--First of all, why don’t you tell us about the circumstances that lead you to release “Ura Utabaka?”
Hirai Ken: I wanted to do something for my 15th anniversary and had a lot of ideas. I was thinking of maybe a compilation or a tribute album, but in the end I decided on this. I’ve been talking about a compilation album of B-side singles for a long time. I was really happy when the day came to gather the songs for it, because I was heartbroken that there were a lot of songs that I couldn’t include on “Utabaka.” I don’t have the constraints of a single, for instance, so I’ve included a lot of songs that frankly express my emotions right now. This disc is even more personal than “Utabaka,” and the songs on it face the future. In terms of the A-sides… Although there weren’t a lot of tie-up songs included in the initial planning of those singles, there were a lot from the middle planning stages and onward. I got some feedback on what would be suitable, and wrote quite a lot on commission. But I wasn’t in the same situation for the B-sides, so I created a lot of music of my own. Although it’s a little cocky to say so, I personally feel that I can transmit a greater density of feeling when I don’t have time constraints.
--So considering the types of songs that are on this album, what did you think when you first heard it?
H: When I first heard it, I thought… At first, it was… Well, I was embarrassed. (laugh) I was embarrassed… Just embarrassed. Yeah. Embarrassed. Yep.
--How many times are you going to say it? (laugh)
H: (laugh) I guess I also felt like I could cry. The songs are so dear to my heart. It was surprising: the feelings I had when I wrote those B-side tracks came back even more clearly than they had for A-side songs. I remembered little things like the color of my desk, the mechanical pencil I was using, things like that. All the memories came flooding back. When I realized that, I sort of wanted to cry.
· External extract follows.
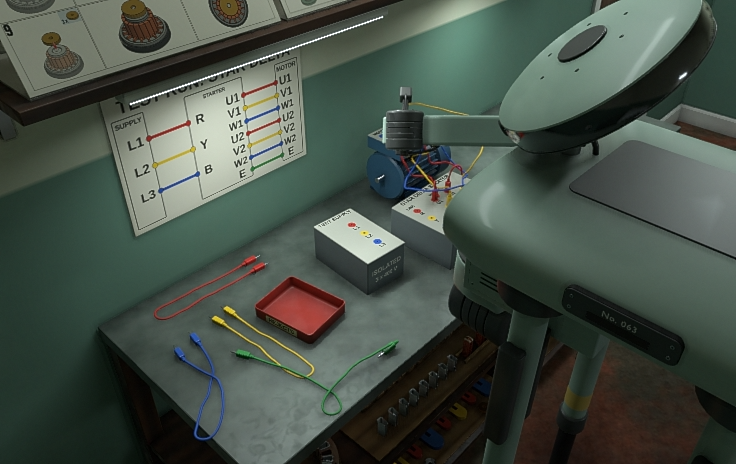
Then I remembered everything about past these fifteen years… I’ve been berating myself this whole time. Of course when I’m recording I give it all I’ve got, so doing that has come along with making some beautiful pieces. It’s more like, although I’ve been chiding myself this entire time, I’m always doing my best, which is why I wanted to cry.
--So you wanted to cry both for the songs that made it onto the album, as well as those that didn’t.
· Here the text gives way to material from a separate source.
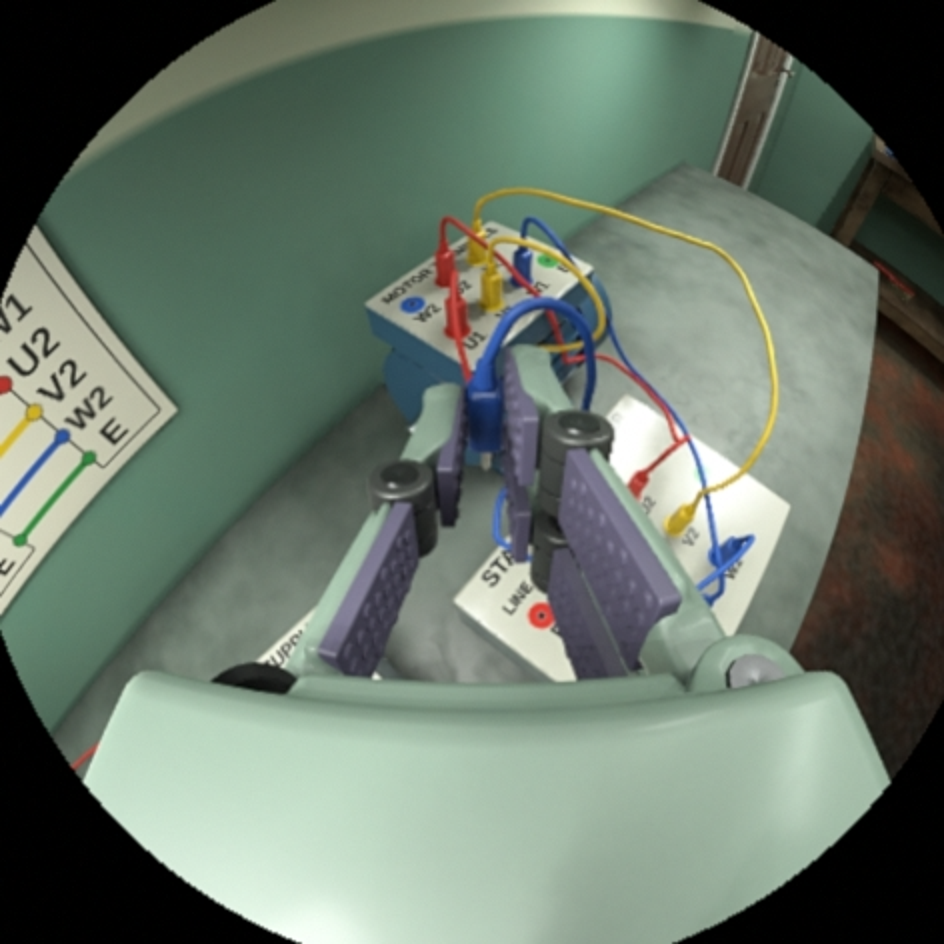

H: That’s right. Only about a quarter of what I wanted made it onto the album.
--When you were sorting these B-sides to determine which would go onto the album and which would stay off, how did you know what to choose?
H: It was just intuition. It was about the balance of the album as a whole. It wasn’t a matter of “I have to include this one” and “And I have to leave this one off.” It was more like, “I’d like to include this one, but there are already a lot of ballads so I should leave it off” and “This one’s technically an A-side, but it would be good to include it anyway.” That was how it went with each song. But really, it wasn’t just about creating a solid core for the album – I mean, there isn’t really anyone who would say, “Oh, I’ve heard all this music before, I don’t want to hear it again.” Even I’ve forgotten the songs a little bit. (laugh) I also included a lot of songs that I’ve never sung in a live.
--You also include some songs that aren’t B-sides, but are still rare.
H: That’s right. “One Love Wonderful World” was released on a remix album, but I wrote it without another artist, so I didn’t include any from that album except that one song.
--There’s also “Kimi ga Warattara,” which is from the only time in your career in which you played the drums.
H: That’s right. That song is a bit of a novelty. That marks the first – and last – time I did a stint as a drummer. It’s unique because I played drums in a TV drama called “TOKYO HEART BREAK Setsunai” (1998, TV Asashi, starring in episode #20). I was the singer as well, so this is the song that I wrote to play and sing in the show. Because of that it was produced by a different record company than my normal one, and only appears on the soundtrack for the show. It’s a straightforward love ballad.
-- I should imagine quite a lot of people approached you about drumming after you really broke into the market with “Rakuen.” I assume that, since you haven’t come out with anything else where you drum, you’ve refused to do anything further with it.
H: That’s right. (laugh)
--Is that because you had a bad experience working on the show?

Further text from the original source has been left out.